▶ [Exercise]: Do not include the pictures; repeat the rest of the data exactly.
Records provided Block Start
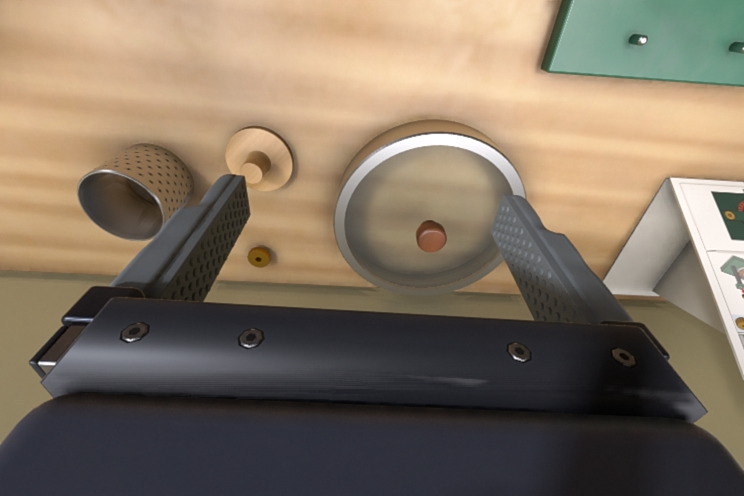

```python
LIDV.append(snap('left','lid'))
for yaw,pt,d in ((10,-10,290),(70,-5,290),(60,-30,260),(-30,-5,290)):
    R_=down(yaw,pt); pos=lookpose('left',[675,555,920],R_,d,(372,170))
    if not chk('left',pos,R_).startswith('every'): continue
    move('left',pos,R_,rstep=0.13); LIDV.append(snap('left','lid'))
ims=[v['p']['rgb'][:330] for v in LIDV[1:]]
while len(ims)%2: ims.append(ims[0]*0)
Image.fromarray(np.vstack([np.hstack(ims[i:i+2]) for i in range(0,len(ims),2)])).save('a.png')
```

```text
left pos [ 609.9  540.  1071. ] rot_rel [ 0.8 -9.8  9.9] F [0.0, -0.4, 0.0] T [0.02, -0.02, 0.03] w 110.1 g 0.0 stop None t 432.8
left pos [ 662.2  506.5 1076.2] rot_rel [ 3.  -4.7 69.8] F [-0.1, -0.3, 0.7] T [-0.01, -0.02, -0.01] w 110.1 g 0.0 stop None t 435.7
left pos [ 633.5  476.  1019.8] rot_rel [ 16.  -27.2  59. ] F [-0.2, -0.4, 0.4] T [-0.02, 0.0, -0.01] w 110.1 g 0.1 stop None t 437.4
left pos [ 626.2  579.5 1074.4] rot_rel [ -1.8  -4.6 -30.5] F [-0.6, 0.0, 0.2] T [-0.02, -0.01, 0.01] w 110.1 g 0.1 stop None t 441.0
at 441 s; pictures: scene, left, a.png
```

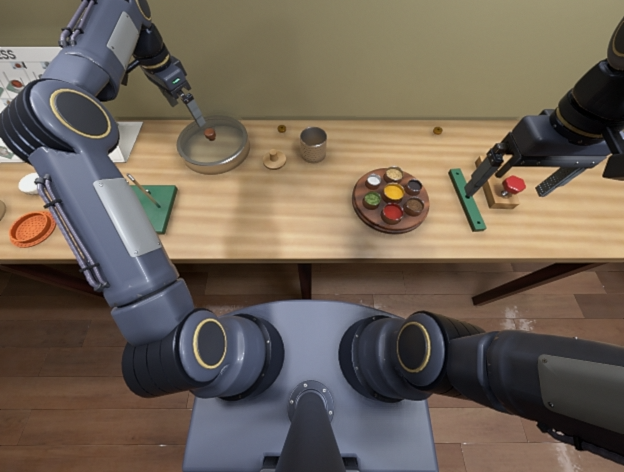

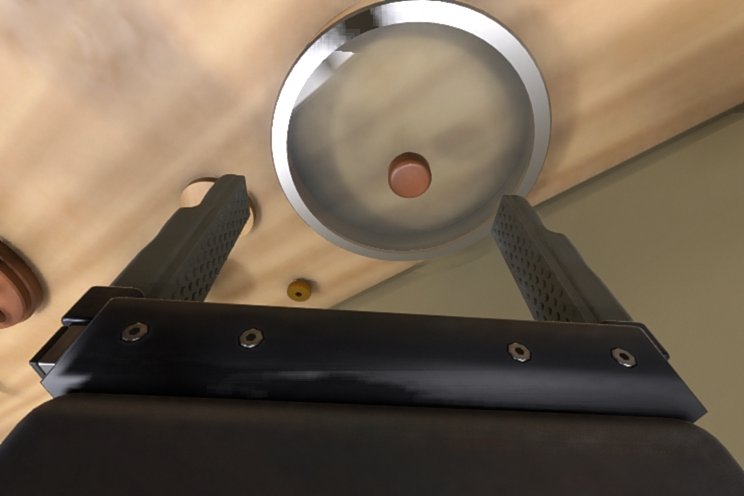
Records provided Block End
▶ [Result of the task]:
```python
LIDV.append(snap('left','lid'))
for yaw,pt,d in ((10,-10,290),(70,-5,290),(60,-30,260),(-30,-5,290)):
    R_=down(yaw,pt); pos=lookpose('left',[675,555,920],R_,d,(372,170))
    if not chk('left',pos,R_).startswith('every'): continue
    move('left',pos,R_,rstep=0.13); LIDV.append(snap('left','lid'))
ims=[v['p']['rgb'][:330] for v in LIDV[1:]]
while len(ims)%2: ims.append(ims[0]*0)
Image.fromarray(np.vstack([np.hstack(ims[i:i+2]) for i in range(0,len(ims),2)])).save('a.png')
```

```text
left pos [ 609.9  540.  1071. ] rot_rel [ 0.8 -9.8  9.9] F [0.0, -0.4, 0.0] T [0.02, -0.02, 0.03] w 110.1 g 0.0 stop None t 432.8
left pos [ 662.2  506.5 1076.2] rot_rel [ 3.  -4.7 69.8] F [-0.1, -0.3, 0.7] T [-0.01, -0.02, -0.01] w 110.1 g 0.0 stop None t 435.7
left pos [ 633.5  476.  1019.8] rot_rel [ 16.  -27.2  59. ] F [-0.2, -0.4, 0.4] T [-0.02, 0.0, -0.01] w 110.1 g 0.1 stop None t 437.4
left pos [ 626.2  579.5 1074.4] rot_rel [ -1.8  -4.6 -30.5] F [-0.6, 0.0, 0.2] T [-0.02, -0.01, 0.01] w 110.1 g 0.1 stop None t 441.0
at 441 s; pictures: scene, left, a.png
```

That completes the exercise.